Eddie ouvrit la bouche pour dire : D’accord, parlons un peu de cette Tour. Parlons-en une bonne fois pour toutes — qu’est-ce que c’est, qu’est-ce que ça veut dire et, surtout, qu’est-ce qui va nous arriver quand on y parviendra ? Mais aucun mot ne sortit de sa bouche et il la referma au bout de quelques instants. Le moment était mal choisi — Roland souffrait beaucoup trop. Et seule l’étincelle ténue de leur feu tenait la nuit à distance.
— Nous arrivons à présent à l’autre problème, dit Roland avec lassitude. J’ai enfin trouvé ma route — après toutes ces années, j’ai enfin trouvé ma route —, mais il semble également que je sois en train de perdre la raison. Je la sens s’effriter sous mes pieds, comme un quai de béton rongé par l’eau de pluie. C’est le châtiment qui m’est infligé parce que j’ai laissé mourir un garçon qui n’a jamais existé. Et c’est aussi le ka.
— Qui est ce garçon, Roland ? demanda Susannah.
Roland se tourna vers Eddie.
— Ne le sais-tu pas, toi ?
Eddie secoua la tête.
— Mais j’ai parlé de lui, reprit Roland. Il hantait mes délires lorsque l’infection m’a conduit aux portes de la mort. (La voix du Pistolero monta soudain d’une octave et son imitation d’Eddie était si bonne que Susannah se sentit envahie par une vague de terreur superstitieuse.) « Si tu n’arrêtes pas de me casser les oreilles avec ce foutu gamin, Roland, je vais te bâillonner avec ta chemise ! J’en ai marre d’entendre parler de ce gosse ! » Tu ne te rappelles pas avoir dit ça, Eddie ?
Eddie réfléchit durant quelques instants. Roland avait parlé d’un millier de choses lorsqu’ils avaient erré sur la plage entre la porte où était écrit LE PRISONNIER et celle où était écrit LA DAME D’OMBRES, et il avait apparemment mentionné un millier de noms lors de son délire — Alain, Cort, Jamie de Curry, Cuthbert (celui-ci revenant plus fréquemment que les autres), Hax, Martin (ou Marten, comme l’oiseau), Walter, Susan, même un type au patronyme improbable de Zoltan. Eddie avait fini par se lasser d’entendre parler de tous ces gens qu’il n’avait jamais rencontrés (et qu’il n’avait aucune envie de connaître), mais il avait ses propres problèmes à ce moment-là, bien sûr, parmi lesquels le manque d’héroïne et un décalage horaire d’amplitude cosmique. Et, en toute honnêteté, il pensait que Roland s’était également lassé d’entendre les Contes de Fées déglingués qu’il lui racontait — la très édifiante histoire de son frère Henry auprès duquel il avait connu les plaisirs de l’adolescence et ceux de la drogue.

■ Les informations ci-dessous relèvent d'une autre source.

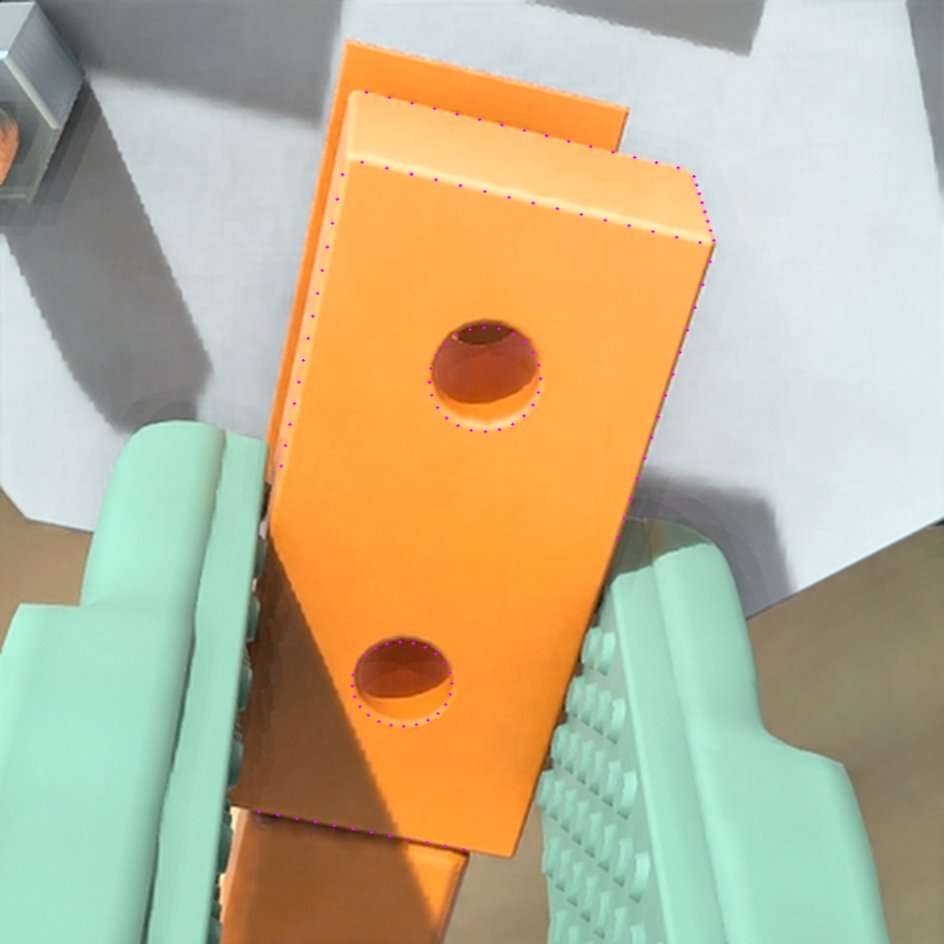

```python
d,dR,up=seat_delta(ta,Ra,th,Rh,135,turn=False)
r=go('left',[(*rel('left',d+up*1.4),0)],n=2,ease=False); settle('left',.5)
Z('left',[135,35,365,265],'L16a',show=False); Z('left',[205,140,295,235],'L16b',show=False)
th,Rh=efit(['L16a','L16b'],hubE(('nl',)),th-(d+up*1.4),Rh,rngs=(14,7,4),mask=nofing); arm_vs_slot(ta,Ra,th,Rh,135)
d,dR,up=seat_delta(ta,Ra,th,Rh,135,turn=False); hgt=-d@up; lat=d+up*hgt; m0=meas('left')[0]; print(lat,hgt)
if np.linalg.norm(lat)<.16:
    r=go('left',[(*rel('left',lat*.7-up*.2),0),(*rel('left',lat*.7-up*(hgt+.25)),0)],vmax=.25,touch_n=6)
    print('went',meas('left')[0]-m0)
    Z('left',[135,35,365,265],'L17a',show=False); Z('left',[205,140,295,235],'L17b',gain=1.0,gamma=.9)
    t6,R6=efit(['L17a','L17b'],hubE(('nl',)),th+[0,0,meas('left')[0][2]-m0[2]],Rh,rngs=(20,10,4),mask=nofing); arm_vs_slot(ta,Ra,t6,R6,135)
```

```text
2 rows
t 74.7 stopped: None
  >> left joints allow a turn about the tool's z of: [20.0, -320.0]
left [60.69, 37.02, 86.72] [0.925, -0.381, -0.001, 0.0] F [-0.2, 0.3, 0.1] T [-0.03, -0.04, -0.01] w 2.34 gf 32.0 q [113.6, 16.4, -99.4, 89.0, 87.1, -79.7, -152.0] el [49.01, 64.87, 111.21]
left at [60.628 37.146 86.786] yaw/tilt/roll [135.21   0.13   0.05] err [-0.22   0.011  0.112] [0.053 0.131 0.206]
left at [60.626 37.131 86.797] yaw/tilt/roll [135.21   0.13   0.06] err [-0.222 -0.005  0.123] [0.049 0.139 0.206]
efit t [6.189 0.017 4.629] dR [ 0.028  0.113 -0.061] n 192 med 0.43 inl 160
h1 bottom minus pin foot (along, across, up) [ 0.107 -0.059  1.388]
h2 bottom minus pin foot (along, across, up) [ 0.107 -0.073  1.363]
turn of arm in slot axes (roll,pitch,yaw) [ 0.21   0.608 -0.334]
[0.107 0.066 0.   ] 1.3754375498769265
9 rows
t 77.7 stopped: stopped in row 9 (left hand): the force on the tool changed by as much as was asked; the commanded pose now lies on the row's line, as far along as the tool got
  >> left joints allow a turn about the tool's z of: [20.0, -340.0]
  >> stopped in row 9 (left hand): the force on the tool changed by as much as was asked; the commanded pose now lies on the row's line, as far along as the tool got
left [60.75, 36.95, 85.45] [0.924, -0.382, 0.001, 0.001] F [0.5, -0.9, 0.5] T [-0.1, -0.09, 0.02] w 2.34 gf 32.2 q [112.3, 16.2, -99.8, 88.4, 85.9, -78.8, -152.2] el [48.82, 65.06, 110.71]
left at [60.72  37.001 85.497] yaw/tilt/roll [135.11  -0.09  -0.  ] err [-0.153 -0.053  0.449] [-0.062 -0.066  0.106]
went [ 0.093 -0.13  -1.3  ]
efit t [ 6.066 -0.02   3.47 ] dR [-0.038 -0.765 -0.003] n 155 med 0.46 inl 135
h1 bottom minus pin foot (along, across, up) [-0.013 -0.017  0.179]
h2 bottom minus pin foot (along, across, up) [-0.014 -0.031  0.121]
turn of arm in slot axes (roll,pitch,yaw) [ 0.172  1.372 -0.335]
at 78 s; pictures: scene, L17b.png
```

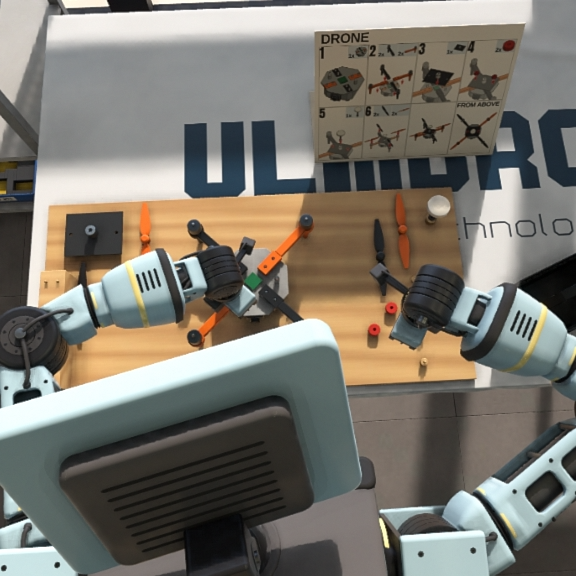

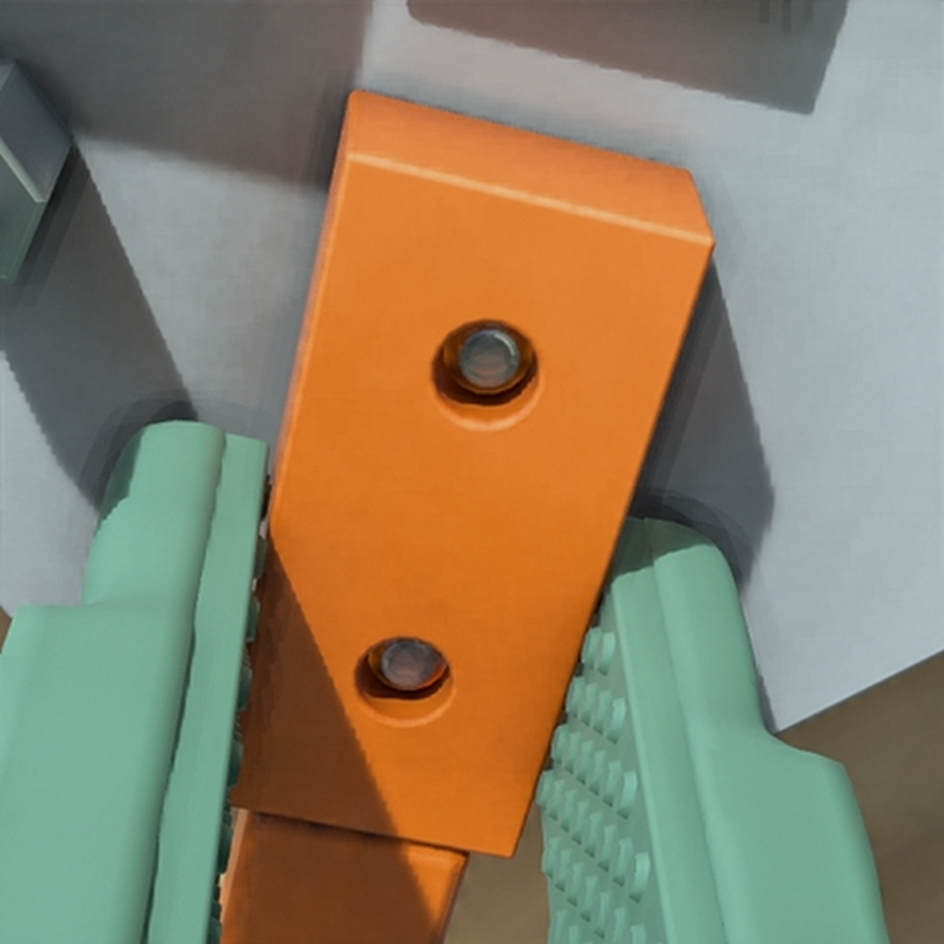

Mais il ne se rappelait pas avoir menacé Roland de le bâillonner avec sa propre chemise s’il n’arrêtait pas de parler d’un quelconque gamin.
— Ça ne te dit rien ? demanda Roland. Rien du tout ?
Est-ce qu’il n’y avait pas quelque chose ? Une vague impression de déjà-vu comme celle qu’il avait éprouvée en voyant la fronde cachée dans la bosse de la souche ? Eddie essaya de la cerner, mais elle avait disparu. Il décida qu’elle n’avait jamais existé ; il souhaitait la trouver parce que Roland avait mal, voilà tout.
— Non, dit-il. Désolé.
— Mais je t’ai parlé de lui. (La voix de Roland était posée, mais on y percevait une nuance d’inquiétude.) Le garçon s’appelait Jake. Je l’ai sacrifié — je l’ai tué — afin de pouvoir rattraper Walter et le faire parler. Je l’ai tué sous les montagnes.
Cette fois-ci, Eddie avait quelque chose à lui répondre :
— C’est peut-être ce qui s’est passé, mais ce n’est pas ce que tu m’as raconté. Tu m’as dit que tu étais tout seul quand tu es descendu sous la montagne, à bord d’une sorte de draisine. Tu n’as pas arrêté de me parler de ça quand on était sur la plage, Roland. Tu étais terrifié de te retrouver tout seul dans ces tunnels.
— Je m’en souviens. Mais je me rappelle aussi t’avoir parlé du garçon et de la façon dont il est tombé dans l’abîme. Et c’est la distance séparant ces deux souvenirs qui est en train de me déchirer l’esprit.
— Je ne comprends rien à tout cela, dit Susannah d’une voix soucieuse.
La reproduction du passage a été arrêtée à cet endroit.